Concrete is a widely used building material due to its strength, durability, and low cost. However, the responsibility of construction sector in climate change encourages the development of low carbon concrete compositions of which the performance and durability in not so well consolidated[1], [2]. The use of hydraulic and pozzolanic by-products allows to reduce the carbon dioxide emissions related to portland clinker production and provides a way to obtain a more sustainable binder for the construction industry but research is needed on the evolution of the physic-chemical properties which constitute the indicators of durability throughout the life the low carbon concrete. To ensure the requirements, it is necessary to use non-destructive testing (NDT) methods for auscultation and evaluation of these structures.
This article discusses the use of electrical resistivity and Young's modulus as non-destructive methods. Electrical resistivity is a measure of the ability of concrete to oppose to electric conduction, and it is related to the porosity and moisture content of material. Young's modulus is a measure of the stiffness of the concrete and can be used to determine the strength and elasticity of the material.

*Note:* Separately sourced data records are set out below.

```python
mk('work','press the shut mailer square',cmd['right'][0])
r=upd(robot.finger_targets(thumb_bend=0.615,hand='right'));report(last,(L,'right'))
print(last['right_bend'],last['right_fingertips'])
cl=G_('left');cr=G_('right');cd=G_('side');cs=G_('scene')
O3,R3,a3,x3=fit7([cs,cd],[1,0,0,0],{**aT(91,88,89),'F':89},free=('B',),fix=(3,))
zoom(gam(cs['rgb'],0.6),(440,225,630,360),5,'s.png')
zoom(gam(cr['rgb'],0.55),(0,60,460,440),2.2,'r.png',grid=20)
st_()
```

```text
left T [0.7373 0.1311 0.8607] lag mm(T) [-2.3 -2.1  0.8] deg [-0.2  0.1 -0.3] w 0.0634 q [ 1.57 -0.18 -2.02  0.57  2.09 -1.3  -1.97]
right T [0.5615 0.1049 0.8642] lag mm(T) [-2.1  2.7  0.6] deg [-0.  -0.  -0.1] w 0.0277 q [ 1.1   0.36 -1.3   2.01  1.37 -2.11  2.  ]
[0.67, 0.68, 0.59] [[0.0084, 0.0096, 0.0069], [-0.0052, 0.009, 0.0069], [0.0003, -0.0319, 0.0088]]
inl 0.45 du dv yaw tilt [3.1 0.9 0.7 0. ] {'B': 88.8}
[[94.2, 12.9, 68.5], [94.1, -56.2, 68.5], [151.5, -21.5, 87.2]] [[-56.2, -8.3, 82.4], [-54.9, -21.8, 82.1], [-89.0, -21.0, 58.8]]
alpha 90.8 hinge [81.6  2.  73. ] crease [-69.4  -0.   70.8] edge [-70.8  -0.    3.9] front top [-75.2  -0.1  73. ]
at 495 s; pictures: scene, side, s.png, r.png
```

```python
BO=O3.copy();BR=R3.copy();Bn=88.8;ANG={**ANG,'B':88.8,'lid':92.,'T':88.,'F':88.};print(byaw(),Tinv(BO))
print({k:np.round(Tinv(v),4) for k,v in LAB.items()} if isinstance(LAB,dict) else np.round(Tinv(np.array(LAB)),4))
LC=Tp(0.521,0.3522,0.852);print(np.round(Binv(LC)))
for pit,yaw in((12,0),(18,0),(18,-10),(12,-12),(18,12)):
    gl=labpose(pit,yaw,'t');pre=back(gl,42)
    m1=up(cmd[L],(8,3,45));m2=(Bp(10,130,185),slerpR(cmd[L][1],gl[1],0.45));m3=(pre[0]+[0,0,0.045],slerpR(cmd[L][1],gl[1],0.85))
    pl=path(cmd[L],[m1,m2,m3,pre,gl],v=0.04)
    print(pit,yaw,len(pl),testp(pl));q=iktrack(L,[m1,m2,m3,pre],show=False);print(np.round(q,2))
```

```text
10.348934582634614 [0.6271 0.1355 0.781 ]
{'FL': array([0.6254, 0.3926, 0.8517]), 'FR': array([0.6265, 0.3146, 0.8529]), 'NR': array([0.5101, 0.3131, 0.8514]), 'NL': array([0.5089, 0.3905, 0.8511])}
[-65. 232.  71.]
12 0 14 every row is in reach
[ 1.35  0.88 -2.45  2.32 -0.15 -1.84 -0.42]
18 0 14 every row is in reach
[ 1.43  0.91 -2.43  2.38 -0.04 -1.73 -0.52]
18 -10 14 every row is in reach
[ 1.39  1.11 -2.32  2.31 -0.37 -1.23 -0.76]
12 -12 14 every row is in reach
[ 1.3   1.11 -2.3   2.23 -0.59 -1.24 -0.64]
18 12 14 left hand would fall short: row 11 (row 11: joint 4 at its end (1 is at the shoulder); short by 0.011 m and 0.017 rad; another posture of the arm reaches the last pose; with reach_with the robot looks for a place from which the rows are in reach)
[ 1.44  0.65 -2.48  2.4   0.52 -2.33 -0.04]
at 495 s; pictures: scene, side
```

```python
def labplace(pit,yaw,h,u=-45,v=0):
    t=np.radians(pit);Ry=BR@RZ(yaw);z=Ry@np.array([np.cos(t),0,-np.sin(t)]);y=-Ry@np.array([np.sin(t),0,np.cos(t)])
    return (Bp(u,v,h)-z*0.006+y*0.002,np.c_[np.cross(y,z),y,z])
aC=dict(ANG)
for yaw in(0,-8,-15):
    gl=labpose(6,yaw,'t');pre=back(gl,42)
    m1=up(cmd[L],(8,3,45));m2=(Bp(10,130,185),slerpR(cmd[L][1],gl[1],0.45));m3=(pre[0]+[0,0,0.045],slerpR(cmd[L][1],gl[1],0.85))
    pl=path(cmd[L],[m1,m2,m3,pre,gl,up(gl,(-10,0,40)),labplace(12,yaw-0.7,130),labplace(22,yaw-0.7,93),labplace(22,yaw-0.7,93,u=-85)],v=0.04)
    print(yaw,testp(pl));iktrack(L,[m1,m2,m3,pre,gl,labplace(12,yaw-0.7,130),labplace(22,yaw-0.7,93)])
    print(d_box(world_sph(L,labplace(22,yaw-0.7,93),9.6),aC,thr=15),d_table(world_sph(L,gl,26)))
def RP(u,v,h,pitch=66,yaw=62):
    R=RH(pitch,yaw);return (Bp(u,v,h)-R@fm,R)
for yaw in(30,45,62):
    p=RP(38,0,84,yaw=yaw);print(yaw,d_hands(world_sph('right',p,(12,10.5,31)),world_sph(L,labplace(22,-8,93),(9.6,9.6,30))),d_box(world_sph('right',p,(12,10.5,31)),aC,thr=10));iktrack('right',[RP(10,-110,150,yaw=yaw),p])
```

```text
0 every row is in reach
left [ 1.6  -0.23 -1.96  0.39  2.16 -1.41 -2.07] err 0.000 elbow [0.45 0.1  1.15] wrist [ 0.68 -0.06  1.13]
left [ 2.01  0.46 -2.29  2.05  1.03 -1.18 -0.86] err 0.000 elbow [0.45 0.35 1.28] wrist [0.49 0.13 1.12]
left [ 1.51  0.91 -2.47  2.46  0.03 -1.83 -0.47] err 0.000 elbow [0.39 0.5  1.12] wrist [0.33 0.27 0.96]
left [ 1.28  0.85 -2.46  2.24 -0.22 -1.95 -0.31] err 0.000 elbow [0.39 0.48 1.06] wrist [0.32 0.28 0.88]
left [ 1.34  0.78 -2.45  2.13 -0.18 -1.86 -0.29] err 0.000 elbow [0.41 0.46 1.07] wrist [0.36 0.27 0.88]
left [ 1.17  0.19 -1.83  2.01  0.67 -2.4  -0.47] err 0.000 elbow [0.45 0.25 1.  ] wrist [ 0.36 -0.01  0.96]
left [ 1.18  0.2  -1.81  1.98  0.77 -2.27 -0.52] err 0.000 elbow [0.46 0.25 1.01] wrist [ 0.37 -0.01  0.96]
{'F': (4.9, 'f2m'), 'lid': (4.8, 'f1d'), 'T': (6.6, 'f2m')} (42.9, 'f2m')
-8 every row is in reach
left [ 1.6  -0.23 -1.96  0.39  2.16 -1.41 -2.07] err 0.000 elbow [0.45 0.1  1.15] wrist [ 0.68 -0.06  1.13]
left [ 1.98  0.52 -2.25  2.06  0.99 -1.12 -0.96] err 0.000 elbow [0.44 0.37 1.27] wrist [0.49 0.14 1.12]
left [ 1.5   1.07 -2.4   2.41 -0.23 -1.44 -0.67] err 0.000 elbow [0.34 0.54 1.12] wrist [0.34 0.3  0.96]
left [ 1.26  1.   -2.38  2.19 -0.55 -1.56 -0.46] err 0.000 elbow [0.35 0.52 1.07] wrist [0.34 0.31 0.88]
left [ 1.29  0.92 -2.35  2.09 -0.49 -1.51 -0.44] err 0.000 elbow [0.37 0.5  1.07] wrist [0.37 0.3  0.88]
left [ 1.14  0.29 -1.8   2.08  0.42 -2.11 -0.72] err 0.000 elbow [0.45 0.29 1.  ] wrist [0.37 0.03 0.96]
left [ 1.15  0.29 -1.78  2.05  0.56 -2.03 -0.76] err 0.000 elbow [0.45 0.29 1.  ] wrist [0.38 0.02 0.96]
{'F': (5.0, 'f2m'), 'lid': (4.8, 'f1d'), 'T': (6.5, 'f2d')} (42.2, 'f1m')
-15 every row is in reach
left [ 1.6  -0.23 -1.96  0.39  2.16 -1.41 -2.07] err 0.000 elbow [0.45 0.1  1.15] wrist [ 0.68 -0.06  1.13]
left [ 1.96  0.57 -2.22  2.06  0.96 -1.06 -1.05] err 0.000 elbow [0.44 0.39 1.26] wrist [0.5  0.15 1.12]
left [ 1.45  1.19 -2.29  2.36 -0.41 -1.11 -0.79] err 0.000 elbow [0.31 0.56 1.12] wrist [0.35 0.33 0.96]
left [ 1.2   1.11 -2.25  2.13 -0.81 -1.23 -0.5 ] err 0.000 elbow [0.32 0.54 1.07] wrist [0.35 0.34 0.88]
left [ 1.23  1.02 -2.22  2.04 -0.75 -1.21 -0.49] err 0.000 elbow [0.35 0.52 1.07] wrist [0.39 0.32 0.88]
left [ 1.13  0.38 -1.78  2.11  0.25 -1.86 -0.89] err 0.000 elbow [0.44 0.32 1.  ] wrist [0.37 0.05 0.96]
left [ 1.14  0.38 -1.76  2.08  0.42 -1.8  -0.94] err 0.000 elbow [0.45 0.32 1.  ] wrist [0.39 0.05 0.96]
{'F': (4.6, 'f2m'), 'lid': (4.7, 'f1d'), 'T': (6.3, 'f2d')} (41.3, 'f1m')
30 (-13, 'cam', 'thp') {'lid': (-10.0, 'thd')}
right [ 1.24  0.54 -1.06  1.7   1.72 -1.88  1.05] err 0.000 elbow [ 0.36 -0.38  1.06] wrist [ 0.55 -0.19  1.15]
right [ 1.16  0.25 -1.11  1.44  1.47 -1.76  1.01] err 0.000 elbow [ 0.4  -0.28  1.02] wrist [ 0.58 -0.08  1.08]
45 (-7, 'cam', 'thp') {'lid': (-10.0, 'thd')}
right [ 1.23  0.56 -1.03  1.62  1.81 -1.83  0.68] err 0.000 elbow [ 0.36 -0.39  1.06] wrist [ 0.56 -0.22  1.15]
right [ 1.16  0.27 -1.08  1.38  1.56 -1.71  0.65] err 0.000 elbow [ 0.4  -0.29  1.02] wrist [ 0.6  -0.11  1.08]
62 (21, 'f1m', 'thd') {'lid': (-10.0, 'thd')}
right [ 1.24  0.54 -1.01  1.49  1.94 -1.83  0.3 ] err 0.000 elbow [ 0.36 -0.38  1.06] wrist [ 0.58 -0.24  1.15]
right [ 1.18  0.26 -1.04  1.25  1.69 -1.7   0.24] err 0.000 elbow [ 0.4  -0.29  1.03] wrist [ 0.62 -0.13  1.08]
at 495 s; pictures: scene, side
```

In this paper, we will investigate the role of theses SCM's like slag, fly ash, silica fume, and metakaolin on the variation of these two parameters measured by NDT. The article presents the results of a study that used Wenner electrical resistivity with four electrodes and the dynamic Young's modulus measurements performed on 5 low carbon mixtures of mortar exposed in water cure to assess the microstructure evolution during the hydration phases and pozzolanic reactions and the properties changes with time curing. Different replacement rates of clinker by SCM are used in theses binary compositions, but the water to binder ratio is fixed as well as the total binder quantity and the sand over binder. The optimum percentages of each SCM according to the literature and norms is used in all of our binary compositions.
The results of this study allows us to assess the influence of different binders as replacement of cement on the resistivity measures and the elastic young modulus of mortar at a young age (0 to 2 years) and to be able to understand the changes when analysing the results of other tests that are performed in the PhD thesis.
References:
[1] M. C. G. Juenger and R. Siddique, “Recent advances in understanding the role of supplementary cementitious materials in concrete,” Cement and Concrete Research, vol. 78, pp. 71–80, Dec. 2015, doi: 10.1016/j.cemconres.2015.03.018.
[2] N. De Belie, M. Soutsos, and E. Gruyaert, Eds., Properties of Fresh and Hardened Concrete Containing Supplementary Cementitious Materials: State-of-the-Art Report of the RILEM Technical Committee 238-SCM, Working Group 4, vol. 25. Cham: Springer International Publishing, 2018. doi: 10.1007/978-3-319-70606-1.